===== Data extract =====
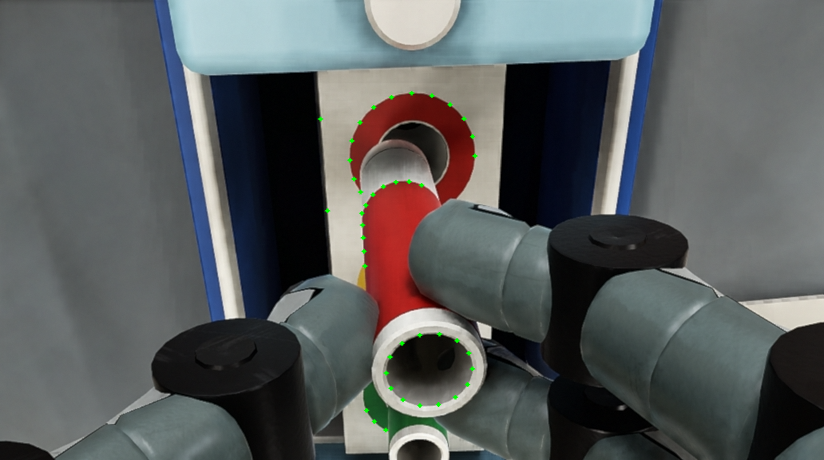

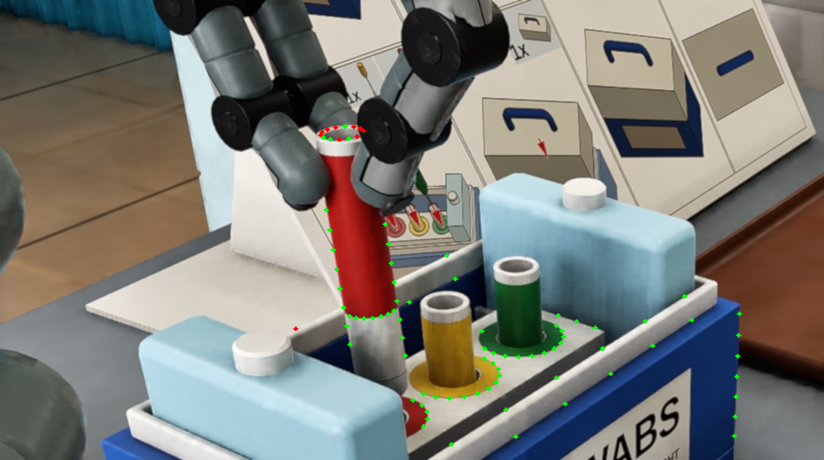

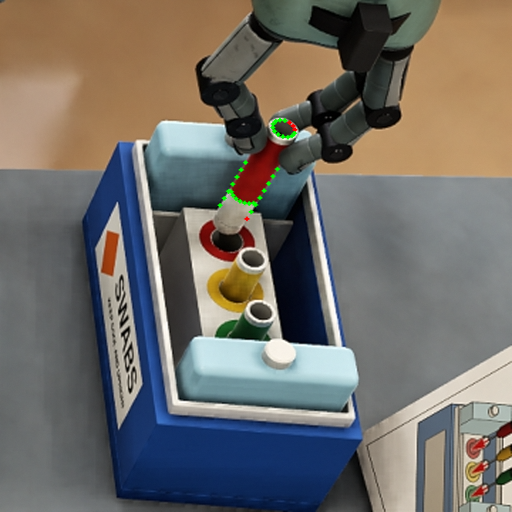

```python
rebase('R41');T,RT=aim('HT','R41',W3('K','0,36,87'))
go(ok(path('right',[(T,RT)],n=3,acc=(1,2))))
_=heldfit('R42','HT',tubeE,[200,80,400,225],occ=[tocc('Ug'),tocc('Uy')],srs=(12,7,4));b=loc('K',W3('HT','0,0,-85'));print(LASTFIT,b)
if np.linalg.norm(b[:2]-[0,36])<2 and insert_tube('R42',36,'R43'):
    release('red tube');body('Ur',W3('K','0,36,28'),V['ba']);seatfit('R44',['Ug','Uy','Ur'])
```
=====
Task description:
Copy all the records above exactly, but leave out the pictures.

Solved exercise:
```python
rebase('R41');T,RT=aim('HT','R41',W3('K','0,36,87'))
go(ok(path('right',[(T,RT)],n=3,acc=(1,2))))
_=heldfit('R42','HT',tubeE,[200,80,400,225],occ=[tocc('Ug'),tocc('Uy')],srs=(12,7,4));b=loc('K',W3('HT','0,0,-85'));print(LASTFIT,b)
if np.linalg.norm(b[:2]-[0,36])<2 and insert_tube('R42',36,'R43'):
    release('red tube');body('Ur',W3('K','0,36,28'),V['ba']);seatfit('R44',['Ug','Uy','Ur'])
```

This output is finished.